Professional: A professional is not someone paid to do something. A professional is someone whose opinion you can act upon as presented without interpretation. Lawyers, accountants and doctors are professionals. Engineers, too. They… we… carry errors and omissions insurance in case our opinions are wrong and cause harm to those who relied upon them. It is not to say that that those who are not professionals are highly skilled or deserving of significant pots of money. But every time I hear someone mention professional baseball players, I ask myself where fans can file the claim against the Chicago Cubs for undue emotional reliance. Similarly, I can’t see any brewers getting errors and omissions insurance to protect drinkers against negligent brewing, especially given the amount of that going around. Are there beer professionals? Not that many. Not most of the folk you might hear calling themselves professionals.

Expert: Not all professionals are experts and not all experts are professionals. As a professional lawyer, I hire experts and I challenge experts – both pros and not pros. People don’t like us for that. Lawyers don’t really care. It’s the job. No, it’s the profession. Me, I have done enough work in certain specific areas like history and heritage related matters that I peer review the work of experts myself. I challenge the content of their reports. Even reports by experts who are professionals which I am supposedly not required to go behind. Thankfully, it happens rarely. Mainly because (i) professionals who are not experts in a given field should be aware of their incapacity and do not tread beyond their specialty and (ii) true experts are so focused on the particulars of their particular topic. Because experts are experts in niche topics. Can there be a beer experts? Not in my opinion. Because, for one thing, “beer” is too big a topic and, for another, so much about beer and brewing is so self-evidently shallowly researched. So far. Example. Stan asked where Cicerones fit in. I responded that it was an example of “expert creep – trained as top notch wait staff they take on more status.” I should have written “some” take on more status. The niche training works in the niche. Beyond the niche… well, things get wonky.

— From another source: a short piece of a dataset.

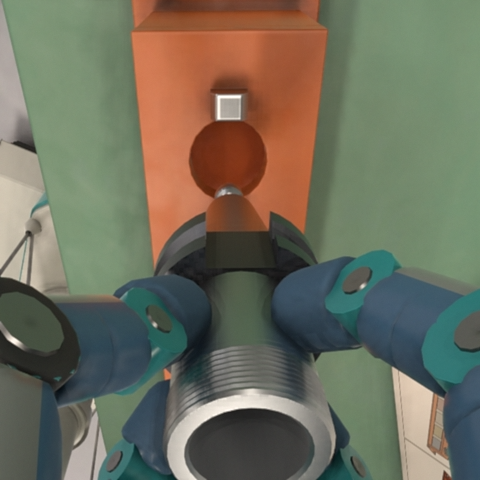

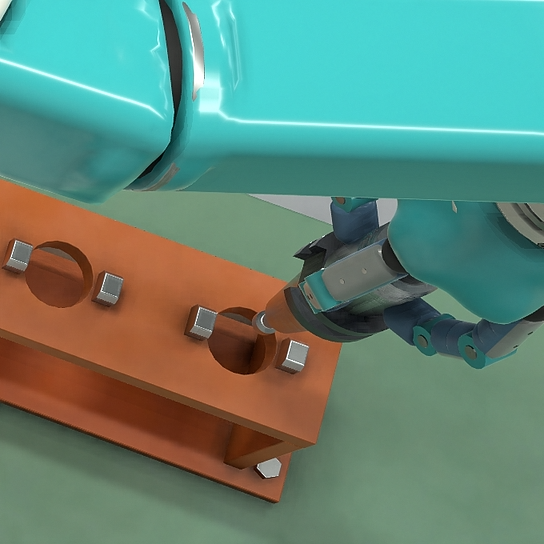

Expertise: This I think is the most important point. The body of knowledge is collectively the “expertise” in that topic. It also means the skill of an expert. I am interested in the first meaning. “Canada’s expertise in coconut production is lacking” is something that can be said. Similarly, we can correctly say that the western worlds collective expertise in all aspects of beer and brewing is not as sophisticated as its collective expertise in public health or the economics of international trade. Beer and brewing is (i) not as complex topic to attract a body of expertise and (ii) where it is complex it is not well researched… yet. There are reasons for this lack of complexity that are obvious. It is only beer. But there are also reasons for the lack of detailed study that are not as obvious. I call these factors “interests” and they are not all alike.

Interests #1: This is where things get truly odd with beer. Dr. Johnson in the 1700s once stated, “We are not here to sell a parcel of boilers and vats, but the potentiality of growing rich beyond the dreams of avarice.” He was an executor of the brewer Henry Thrale and spoke the truth. There is a lot of money in beer. Micro and craft brewers work incredibly hard to avoid discussing that. In 2007, it was so shocking to point this out that one risked a playground pile on and perhaps a cherry belly, too. Many excellent points were made. Tomme Arthur and other brewers chimed in mainly defending price inflation. I think that time has passed. We are more realistic about brewers as Andy’s recent article about Jim Koch and the reaction showed. We are no longer “all in it together.” Financial interests are exposed and being discussed. Which is good. Many beer fans won’t be taken as suckers any more. AND brewers will be able to describe the well deserved rewards for their efforts… even if a well informed consumer base means the less than realistic brewers out there may end up paying for their own experiments and self-assigned artistic status from their own pocket, not mine. Money is good but we all benefit from real information as much as we want honest beer at an honest price.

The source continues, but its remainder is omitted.